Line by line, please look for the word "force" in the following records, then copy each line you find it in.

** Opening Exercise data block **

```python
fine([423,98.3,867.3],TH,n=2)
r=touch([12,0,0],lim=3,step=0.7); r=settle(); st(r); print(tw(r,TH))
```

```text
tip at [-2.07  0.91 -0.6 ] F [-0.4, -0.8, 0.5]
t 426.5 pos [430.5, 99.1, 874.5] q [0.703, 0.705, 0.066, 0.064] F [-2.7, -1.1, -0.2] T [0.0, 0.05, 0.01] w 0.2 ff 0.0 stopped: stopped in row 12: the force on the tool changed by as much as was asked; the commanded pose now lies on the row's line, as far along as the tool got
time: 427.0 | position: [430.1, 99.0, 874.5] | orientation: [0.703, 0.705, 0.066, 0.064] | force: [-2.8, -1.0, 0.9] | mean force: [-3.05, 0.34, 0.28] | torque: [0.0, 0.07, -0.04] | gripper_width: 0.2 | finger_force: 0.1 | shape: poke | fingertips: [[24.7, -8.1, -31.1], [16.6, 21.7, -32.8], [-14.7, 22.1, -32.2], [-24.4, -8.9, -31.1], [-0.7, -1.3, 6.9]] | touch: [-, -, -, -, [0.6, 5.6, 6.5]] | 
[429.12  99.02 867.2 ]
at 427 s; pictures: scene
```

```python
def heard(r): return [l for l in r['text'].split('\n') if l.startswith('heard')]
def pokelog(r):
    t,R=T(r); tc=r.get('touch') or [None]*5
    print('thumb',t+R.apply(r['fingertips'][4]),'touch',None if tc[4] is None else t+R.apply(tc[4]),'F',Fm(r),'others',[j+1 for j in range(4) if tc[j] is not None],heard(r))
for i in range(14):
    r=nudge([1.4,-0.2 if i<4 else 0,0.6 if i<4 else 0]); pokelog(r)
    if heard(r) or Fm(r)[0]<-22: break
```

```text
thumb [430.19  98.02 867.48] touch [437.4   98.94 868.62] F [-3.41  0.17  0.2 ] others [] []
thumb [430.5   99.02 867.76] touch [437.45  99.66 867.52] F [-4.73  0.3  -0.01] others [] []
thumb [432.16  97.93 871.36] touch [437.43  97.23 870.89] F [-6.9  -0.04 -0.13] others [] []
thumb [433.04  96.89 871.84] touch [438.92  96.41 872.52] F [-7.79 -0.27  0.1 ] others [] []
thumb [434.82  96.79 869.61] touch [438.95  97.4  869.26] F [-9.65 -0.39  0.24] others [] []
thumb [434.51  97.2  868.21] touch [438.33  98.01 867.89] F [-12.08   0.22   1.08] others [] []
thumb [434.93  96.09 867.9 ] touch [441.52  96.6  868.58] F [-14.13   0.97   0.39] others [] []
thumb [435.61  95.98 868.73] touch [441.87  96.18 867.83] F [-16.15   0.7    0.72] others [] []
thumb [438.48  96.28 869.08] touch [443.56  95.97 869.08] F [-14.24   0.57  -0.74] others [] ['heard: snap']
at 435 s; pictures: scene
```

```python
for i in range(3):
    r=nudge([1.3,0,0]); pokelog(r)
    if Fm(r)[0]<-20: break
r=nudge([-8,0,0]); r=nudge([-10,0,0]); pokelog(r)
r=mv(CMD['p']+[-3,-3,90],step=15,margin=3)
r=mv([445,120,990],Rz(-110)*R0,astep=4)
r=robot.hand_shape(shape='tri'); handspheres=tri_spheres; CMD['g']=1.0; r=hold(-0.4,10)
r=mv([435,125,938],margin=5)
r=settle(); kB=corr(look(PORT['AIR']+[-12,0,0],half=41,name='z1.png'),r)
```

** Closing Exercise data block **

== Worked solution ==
t 426.5 pos [430.5, 99.1, 874.5] q [0.703, 0.705, 0.066, 0.064] F [-2.7, -1.1, -0.2] T [0.0, 0.05, 0.01] w 0.2 ff 0.0 stopped: stopped in row 12: the force on the tool changed by as much as was asked; the commanded pose now lies on the row's line, as far along as the tool got
time: 427.0 | position: [430.1, 99.0, 874.5] | orientation: [0.703, 0.705, 0.066, 0.064] | force: [-2.8, -1.0, 0.9] | mean force: [-3.05, 0.34, 0.28] | torque: [0.0, 0.07, -0.04] | gripper_width: 0.2 | finger_force: 0.1 | shape: poke | fingertips: [[24.7, -8.1, -31.1], [16.6, 21.7, -32.8], [-14.7, 22.1, -32.2], [-24.4, -8.9, -31.1], [-0.7, -1.3, 6.9]] | touch: [-, -, -, -, [0.6, 5.6, 6.5]] | 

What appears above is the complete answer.